Author: Brad Green & Shyam Seshadri
AngularJS is a hot topic and rapidly becoming the must-use client side MVC library, but the documentation is terrible. So a book on the topic written by two Google programmers working on the project sounds like a great idea.
And it very nearly is. This is a good book spoiled by lots of silly mistakes. However, if your threshold for mistakes is low then it is still worth considering as a way of getting started with and even getting inside AngularJS. The best part of the book is probably the beginning in that it manages to talk you into AngularJS by explaining the why and then the how. Later on the book has a tendency to degenerate into longer listings, slightly off topic subjects and incomplete explanations which when coupled with the typos makes it much more difficult to extract any goodness.
There is an errata list and there are corrected examples that you can download but it doesn't make the book an easy read.
Chapter 1 forms a very general introduction to AngularJS. It explains the basic idea of MVC with just enough detail for you to see how it relates to AngularJS. It explains databinding, dependency injection and directives which are key features. Notice that this is a very conversational approach. If you prefer a more definition based approach as you might find in a manual re-write this isn't going to please you. It leaves out a lot of detail - mostly obvious or irrelevant detail - and you are going to have to find out about it from the reference documenation.
The next chapter continues in the same way explaining things in a little more depth with a look at controllers, two way databinding, lists, CSS, expressions, scopes, $watch, modules, routes, directives and validating user input. A long chapter? Yes and it more or less completes what the book has to say about using AngularJS. From here the book is mostly about the bigger picture of working with AngularJS.
Chapter 3 is about using various tools to control an AngularJS project i.e. a fairly big project. If you are learning AngularJS then your first concern will be with small projects so perhaps this is a bit premature. The tools discussed include the excellent JetBrains Webstorm IDE, but not my favourite NetBeans. It also covers Yeoman, Karma and Batarag. It makes you wonder if open source projects are in some sort of competition to use the silliest name possible. How useful you find this chapter will depend on what size of project you are considering. Chapter 4 continues with a consideration of testing and overall architecture.

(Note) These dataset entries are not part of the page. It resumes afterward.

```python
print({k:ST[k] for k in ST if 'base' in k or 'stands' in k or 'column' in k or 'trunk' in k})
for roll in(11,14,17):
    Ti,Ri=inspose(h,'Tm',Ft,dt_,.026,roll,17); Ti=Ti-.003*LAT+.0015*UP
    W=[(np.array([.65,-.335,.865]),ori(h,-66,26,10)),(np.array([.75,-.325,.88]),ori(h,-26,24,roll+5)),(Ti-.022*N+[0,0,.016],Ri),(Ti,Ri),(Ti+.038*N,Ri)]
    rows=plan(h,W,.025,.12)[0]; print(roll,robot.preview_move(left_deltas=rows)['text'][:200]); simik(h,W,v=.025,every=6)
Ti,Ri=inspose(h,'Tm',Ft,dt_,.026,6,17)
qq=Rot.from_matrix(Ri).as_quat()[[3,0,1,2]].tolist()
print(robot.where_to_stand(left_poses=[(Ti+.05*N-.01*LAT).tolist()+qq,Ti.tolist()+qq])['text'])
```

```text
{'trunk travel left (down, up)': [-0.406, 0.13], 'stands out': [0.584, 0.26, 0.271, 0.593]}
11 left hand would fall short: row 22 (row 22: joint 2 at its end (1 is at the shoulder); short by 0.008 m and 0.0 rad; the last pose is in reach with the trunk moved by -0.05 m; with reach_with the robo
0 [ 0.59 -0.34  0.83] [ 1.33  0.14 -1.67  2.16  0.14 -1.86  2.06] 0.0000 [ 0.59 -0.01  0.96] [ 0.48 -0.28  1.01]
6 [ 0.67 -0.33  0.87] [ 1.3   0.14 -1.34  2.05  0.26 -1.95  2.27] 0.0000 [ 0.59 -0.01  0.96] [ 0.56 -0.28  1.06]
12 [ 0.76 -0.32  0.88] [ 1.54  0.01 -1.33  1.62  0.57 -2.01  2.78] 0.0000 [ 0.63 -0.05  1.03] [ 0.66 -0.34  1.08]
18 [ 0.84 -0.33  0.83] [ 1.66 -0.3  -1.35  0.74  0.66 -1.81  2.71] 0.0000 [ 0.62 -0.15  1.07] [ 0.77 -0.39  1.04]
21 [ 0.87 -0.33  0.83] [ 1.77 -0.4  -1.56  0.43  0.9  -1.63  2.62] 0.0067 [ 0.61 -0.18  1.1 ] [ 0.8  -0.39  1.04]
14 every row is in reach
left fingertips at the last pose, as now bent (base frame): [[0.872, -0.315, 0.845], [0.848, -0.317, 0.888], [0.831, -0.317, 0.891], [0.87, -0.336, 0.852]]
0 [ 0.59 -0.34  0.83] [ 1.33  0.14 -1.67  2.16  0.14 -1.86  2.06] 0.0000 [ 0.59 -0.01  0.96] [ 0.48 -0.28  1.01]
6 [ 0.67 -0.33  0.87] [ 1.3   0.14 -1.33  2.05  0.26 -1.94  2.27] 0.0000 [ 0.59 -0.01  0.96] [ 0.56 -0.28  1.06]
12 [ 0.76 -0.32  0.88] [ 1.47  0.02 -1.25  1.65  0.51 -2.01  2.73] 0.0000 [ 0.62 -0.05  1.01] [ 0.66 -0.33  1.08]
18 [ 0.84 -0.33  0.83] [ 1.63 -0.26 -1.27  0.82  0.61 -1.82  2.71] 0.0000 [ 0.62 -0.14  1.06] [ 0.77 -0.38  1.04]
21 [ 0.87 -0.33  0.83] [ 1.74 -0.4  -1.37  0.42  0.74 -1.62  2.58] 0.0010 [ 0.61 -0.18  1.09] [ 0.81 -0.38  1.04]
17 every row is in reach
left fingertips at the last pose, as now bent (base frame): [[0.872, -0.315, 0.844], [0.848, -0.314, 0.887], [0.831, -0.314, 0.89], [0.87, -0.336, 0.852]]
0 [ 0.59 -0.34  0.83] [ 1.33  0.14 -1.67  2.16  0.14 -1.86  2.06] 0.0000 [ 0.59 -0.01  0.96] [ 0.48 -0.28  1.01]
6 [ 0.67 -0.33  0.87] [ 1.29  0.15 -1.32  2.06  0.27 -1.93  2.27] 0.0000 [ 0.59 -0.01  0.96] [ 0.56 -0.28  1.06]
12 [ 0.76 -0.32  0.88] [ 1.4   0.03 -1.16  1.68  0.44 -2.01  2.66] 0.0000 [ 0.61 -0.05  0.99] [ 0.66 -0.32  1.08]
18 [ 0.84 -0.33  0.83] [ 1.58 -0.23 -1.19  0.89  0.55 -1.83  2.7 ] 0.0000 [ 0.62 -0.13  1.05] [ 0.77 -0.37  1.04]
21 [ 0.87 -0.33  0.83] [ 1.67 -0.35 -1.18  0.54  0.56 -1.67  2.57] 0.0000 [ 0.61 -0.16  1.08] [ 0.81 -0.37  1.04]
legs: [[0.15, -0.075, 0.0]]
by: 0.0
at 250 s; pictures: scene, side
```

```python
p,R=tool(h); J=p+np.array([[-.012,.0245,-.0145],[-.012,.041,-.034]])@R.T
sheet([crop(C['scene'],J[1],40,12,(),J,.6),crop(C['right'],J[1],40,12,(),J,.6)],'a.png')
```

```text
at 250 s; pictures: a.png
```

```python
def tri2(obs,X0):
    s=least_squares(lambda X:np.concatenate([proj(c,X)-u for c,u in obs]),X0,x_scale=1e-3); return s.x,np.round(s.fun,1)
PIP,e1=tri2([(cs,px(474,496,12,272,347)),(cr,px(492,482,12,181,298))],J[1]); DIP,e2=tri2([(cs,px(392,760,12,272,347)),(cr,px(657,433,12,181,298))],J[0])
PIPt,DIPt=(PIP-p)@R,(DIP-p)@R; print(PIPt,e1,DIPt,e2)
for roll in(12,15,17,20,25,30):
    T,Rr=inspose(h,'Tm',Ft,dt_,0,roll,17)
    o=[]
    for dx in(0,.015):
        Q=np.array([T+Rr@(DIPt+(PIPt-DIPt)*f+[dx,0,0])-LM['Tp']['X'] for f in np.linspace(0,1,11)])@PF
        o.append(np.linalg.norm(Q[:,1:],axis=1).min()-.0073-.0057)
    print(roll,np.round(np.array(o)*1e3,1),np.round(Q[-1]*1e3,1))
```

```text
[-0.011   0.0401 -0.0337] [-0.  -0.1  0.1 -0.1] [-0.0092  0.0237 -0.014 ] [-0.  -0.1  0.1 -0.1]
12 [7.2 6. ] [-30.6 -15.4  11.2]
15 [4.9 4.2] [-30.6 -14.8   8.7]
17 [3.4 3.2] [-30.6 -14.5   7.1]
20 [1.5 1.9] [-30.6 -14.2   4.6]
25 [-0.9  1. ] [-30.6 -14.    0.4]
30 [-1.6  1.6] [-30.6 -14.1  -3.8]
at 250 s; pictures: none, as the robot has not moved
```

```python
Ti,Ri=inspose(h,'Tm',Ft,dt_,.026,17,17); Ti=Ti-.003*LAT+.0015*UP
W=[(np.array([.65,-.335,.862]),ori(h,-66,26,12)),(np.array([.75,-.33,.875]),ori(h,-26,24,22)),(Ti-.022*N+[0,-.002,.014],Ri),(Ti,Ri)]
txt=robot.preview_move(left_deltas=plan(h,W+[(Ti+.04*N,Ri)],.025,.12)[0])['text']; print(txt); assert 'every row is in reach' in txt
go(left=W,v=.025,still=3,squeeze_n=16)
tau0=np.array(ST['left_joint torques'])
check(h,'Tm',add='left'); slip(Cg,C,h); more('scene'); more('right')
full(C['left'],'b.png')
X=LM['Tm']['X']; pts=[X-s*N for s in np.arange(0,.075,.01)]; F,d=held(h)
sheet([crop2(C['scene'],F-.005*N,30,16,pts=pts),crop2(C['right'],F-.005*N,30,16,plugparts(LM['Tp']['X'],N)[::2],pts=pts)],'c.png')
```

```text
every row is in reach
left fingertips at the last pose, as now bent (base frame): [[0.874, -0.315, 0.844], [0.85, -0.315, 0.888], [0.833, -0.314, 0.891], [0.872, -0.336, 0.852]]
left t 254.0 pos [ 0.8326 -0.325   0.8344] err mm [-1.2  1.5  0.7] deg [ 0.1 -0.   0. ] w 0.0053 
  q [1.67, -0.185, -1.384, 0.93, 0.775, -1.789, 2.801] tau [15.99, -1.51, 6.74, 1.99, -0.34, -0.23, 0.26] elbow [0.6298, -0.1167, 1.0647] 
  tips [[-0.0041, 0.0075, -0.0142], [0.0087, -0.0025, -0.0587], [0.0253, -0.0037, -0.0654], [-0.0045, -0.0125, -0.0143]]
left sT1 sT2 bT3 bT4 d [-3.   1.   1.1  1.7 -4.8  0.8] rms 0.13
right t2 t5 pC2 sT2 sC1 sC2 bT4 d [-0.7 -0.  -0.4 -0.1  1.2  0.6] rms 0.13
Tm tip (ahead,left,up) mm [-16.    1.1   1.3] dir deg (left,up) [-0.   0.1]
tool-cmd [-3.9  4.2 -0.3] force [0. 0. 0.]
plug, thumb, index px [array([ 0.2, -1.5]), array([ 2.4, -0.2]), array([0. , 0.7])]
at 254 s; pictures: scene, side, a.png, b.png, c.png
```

Chapter 5 moves back to consider something more basic - communicating with servers. It considers mostly the HTTP and strict REST implementations. Chapter 6 is about the Directives API and creating your own. Chapter 7 is about general stuff, location, cookies and so on; and the final chapter is a set of recipies and tips.
If you are already familiar with AngularJS then you might find the later chapters useful, but only if you find the tools described are what you want to use. Even if they ar,e be prepared to work hard at some of the sections which are not as clear as the first two chapters.
So is the book recommended?
Put simply there are too many problems with it to be able to recommend it unconditionally. There is also the problem that most of the goodness is in the first two chapters which, at 46 pages, don't even make up a third of the book. So if you are desperately seeking an introduction of AngularJS then buy a copy, but you have been warned.